Make Walls, Not War
IN a surge of realism, the Senate has voted 75-23 to acknowledge that Iraq has broken up and cannot be put back together. The measure, co-sponsored by Joe Biden, a Democratic presidential candidate, and Sam Brownback, Republican of Kansas, supports a plan for Iraq to become a loose confederation of three regions — a Kurdish area in the north, a Shiite region in the south and a Sunni enclave in the center — with the national government in Baghdad having few powers other than to manage the equitable distribution of oil revenues.
While the nonbinding measure provoked strong reactions in Iraq and from the Bush administration, it actually called for exactly what Iraq’s Constitution already provides — and what is irrevocably becoming the reality on the ground.
The Kurdish-dominated provinces in the north are recognized in the Constitution as an existing federal region, while other parts of Iraq can also opt to form their own regions. Iraq’s regions are allowed their own Parliament and president, and may establish their own army. (Kurdistan’s army, the peshmerga, is nearly as large as the national army and far more capable.) While the central government has exclusive control over the national army and foreign affairs, regional law is superior to national law on almost everything else. The central government cannot even impose a tax.
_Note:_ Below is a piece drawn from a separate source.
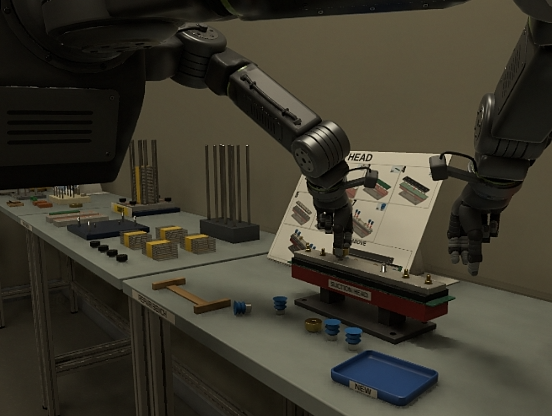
Iraq’s minimalist Constitution is a reflection of a country without a common identity. The Shiites believe their majority entitles them to rule, and a vast majority of them support religious parties that would define Iraq as a Shiite state. Iraq’s Sunni Arabs cannot accept their country being defined by a rival branch of Islam and ruled by parties they see as aligned with Iran. And the Kurdish vision of Iraq is of a country that does not include them.
The absence of a shared identity is a main reason the Bush administration has failed to construct workable national institutions in Iraq. American training can make Iraq’s Shiite-dominated security forces more effective, but it cannot make them into neutral guarantors of safety that the Sunnis can trust. The Kurds ban the national army and police from their territory.